I have even gone as far as dehydrating my carrot pulp and grinding it into flour.  If you are new to raw breads, keep in mind that the textures are more on the dense side.

I have never come across a bread that I didn’t like, except if it had mold on it. :) But I have to say that I always favored a dense, heavy bread.  So, once I started creating raw breads, I was soooo delighted in their texture and their amazing flavors. I hope you enjoy this recipe.

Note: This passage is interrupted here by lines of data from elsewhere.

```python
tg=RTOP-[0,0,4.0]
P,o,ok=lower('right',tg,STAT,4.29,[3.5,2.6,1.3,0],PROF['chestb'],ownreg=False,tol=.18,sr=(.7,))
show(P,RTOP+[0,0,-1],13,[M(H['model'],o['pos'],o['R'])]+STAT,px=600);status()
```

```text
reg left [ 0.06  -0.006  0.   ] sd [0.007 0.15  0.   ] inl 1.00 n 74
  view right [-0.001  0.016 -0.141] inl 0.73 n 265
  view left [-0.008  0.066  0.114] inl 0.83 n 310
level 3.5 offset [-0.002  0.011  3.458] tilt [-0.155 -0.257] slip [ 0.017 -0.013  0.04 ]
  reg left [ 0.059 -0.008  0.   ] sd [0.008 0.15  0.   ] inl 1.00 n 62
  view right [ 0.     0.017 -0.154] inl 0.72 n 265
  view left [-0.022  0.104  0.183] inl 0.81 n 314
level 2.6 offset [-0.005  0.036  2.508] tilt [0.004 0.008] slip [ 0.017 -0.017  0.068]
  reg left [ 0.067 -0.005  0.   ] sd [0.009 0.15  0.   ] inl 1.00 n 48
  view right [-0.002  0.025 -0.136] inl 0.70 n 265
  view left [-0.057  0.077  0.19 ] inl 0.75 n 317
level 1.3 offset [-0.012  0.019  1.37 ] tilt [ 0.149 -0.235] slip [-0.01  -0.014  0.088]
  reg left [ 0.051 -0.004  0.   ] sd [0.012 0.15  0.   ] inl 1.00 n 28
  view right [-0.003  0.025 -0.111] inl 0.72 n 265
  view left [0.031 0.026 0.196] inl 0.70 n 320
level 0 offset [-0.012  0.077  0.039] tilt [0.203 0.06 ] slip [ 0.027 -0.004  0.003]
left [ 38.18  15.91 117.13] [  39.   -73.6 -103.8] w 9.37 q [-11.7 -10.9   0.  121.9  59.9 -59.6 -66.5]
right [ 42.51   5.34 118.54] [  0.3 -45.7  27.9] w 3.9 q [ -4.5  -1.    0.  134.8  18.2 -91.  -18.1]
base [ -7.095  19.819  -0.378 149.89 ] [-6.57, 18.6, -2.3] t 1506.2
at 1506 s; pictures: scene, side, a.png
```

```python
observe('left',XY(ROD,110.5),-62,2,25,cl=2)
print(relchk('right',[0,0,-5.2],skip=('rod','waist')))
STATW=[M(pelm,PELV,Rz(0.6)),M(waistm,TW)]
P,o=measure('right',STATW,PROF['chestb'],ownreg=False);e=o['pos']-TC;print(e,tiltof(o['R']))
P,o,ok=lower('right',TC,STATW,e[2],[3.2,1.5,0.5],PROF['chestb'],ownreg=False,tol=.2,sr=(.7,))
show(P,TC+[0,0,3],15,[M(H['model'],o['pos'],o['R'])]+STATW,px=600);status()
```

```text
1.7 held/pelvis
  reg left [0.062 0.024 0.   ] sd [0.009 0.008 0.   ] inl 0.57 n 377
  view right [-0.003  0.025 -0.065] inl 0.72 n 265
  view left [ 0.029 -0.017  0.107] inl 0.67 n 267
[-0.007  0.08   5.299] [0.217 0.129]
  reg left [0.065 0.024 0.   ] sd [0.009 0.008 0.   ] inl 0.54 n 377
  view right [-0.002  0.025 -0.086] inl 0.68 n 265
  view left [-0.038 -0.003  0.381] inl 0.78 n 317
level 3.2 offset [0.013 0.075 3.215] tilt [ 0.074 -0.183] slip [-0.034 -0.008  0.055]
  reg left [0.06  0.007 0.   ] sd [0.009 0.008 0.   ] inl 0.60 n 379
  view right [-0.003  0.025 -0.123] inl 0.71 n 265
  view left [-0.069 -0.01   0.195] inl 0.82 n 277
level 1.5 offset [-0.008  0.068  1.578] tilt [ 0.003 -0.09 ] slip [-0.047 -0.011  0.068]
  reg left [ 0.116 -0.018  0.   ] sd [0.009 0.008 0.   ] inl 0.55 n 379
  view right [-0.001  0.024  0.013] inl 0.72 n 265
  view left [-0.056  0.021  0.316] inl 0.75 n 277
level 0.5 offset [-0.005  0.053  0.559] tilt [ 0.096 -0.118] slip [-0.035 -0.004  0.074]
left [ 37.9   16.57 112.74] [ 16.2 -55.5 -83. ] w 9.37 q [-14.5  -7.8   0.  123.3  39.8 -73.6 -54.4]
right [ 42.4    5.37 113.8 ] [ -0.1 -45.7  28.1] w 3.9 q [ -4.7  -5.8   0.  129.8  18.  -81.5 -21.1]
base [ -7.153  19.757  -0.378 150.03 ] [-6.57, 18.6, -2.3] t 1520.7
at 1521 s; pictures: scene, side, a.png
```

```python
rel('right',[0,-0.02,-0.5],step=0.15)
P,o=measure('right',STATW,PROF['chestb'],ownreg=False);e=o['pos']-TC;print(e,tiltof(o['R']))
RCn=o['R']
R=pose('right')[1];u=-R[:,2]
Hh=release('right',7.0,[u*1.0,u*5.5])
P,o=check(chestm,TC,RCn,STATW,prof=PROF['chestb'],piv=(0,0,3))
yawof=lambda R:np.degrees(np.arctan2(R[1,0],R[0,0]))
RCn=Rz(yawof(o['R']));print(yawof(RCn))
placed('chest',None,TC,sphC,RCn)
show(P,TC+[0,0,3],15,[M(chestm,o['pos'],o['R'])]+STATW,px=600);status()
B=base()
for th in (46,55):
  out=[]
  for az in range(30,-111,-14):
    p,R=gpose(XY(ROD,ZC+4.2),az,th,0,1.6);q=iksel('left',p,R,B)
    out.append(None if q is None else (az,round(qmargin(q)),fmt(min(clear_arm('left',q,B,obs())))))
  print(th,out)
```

Blessings, amie sue

P.S. I originally posted this recipe on April 17th, 2013.  Today, I added some fresh photos and cleaned up my recipe writing.  I have gotten so much better over the years. hehe


 1 large loaf 9 x 4 x 2 1/2 tall”

Dry Ingredients:

  • 1 cup (95 g) rolled, gluten-free oat flour
  • 3 Tbsp (33 g) flaxseeds, ground
  • 2 Tbsp (11 g) psyllium husks
  • 1 Tbsp (7 g) ground Ceylon cinnamon
  • 1 tsp (3 g) ground nutmeg
  • 3/4 tsp (6 g) Himalayan pink salt
  • 1/2 tsp (1 g) ground cloves

Wet Ingredients:

Hand mix in:

  • 1/2 cup (55 g) chopped pecans, soaked
  • 3/4 cup (115 g) raisins


  • 1 tsp (4 g) raw coconut crystals, powdered
  • 1 Tbsp (14 g) hot water
  • oats & crushed pecans for dusting


  1. In the food processor fitted with the “S” blade, place the following ingredients: oat flour, flax, psyllium powder, nutmeg, cinnamon, cloves, and salt.  Pulse together until combined.  Place the dry ingredients in a large bowl and set aside.
  2. In the same food processor bowl, combine nut pulp, carrot pulp, mashed banana, date paste, and stevia.
    • Depending on how dry your almond pulp and carrot pulp is, you may need to use more or less almond milk or carrot juice, so add 1/2 cup at a time.  Pulse together till everything is well incorporated.
  3. Add the wet ingredients to the dry ingredients and mix everything with your fingers.
  4. Add pecans and raisins.  Mix well with your hands, trust me it’s just more fun that way.
  5. Shape into a loaf and place on the mesh sheet that comes with the dehydrator.
    • If the batter seems too wet for some odd reason, let it rest for about 15-30 minutes so the flax can do its binding action.
    • Have fun with the shaping process.  Try to visualize what a baked loaf looks like and sculpt the loaf.
  6. Score the top of the loaf with a knife.  I later use these score marks as a guide in slicing my pieces.
  7. In a small bowl, combine the coconut crystals and water, stirring it until it dissolves.  With a pastry brush, coat the surface of the bread.
    • By doing this, it will add a pleasant sweetness to the crust.
    • It will also give the bread that baked appearance, which is fun.
    • Sprinkle oats on top and gently press them in a bit.
  8. Dehydrate at 145 degrees for 1 hour.  This will create a crust on the outside.
  9. Remove from the dehydrator, place the loaf on a cutting board, and slice pieces to the desired thickness. Don’t slice the bread on the mesh; you don’t want to risk cutting it.
    • I did mine at about 1 inch thick.
    • When slicing the bread at this stage, be sure to use a serrated knife (blade has small teeth, this helps to cut through nice and smooth) Also, see-saw back and forth with downward pressure as you cut the slices to prevent the dough from squashing down.
    • Return the bread to the mesh sheet laying the pieces flat.
  10. Decrease the temperature to 115 degrees (F) and continue to dehydrate for 6-10 hours.
    • As an indicator, if it is dry enough, touch the center of the bread slices.
    • You don’t want it to be doughy, but you also don’t want the bread to dry out too much.
  11. Shelf life and storage:  My recommendation would be to store this bread in an air-tight container, in the fridge, for 3-5 days.
    • The more moisture that is left in your bread, the shorter the shelf life.  Therefore, shelf life will vary with your drying technique.  Whenever I make this bread, it never lasts very long enough to spoil.
    • Keep in mind, the whole purpose of eating a raw diet is to eat foods at their peak of freshness, so don’t expect this bread to have a long shelf life.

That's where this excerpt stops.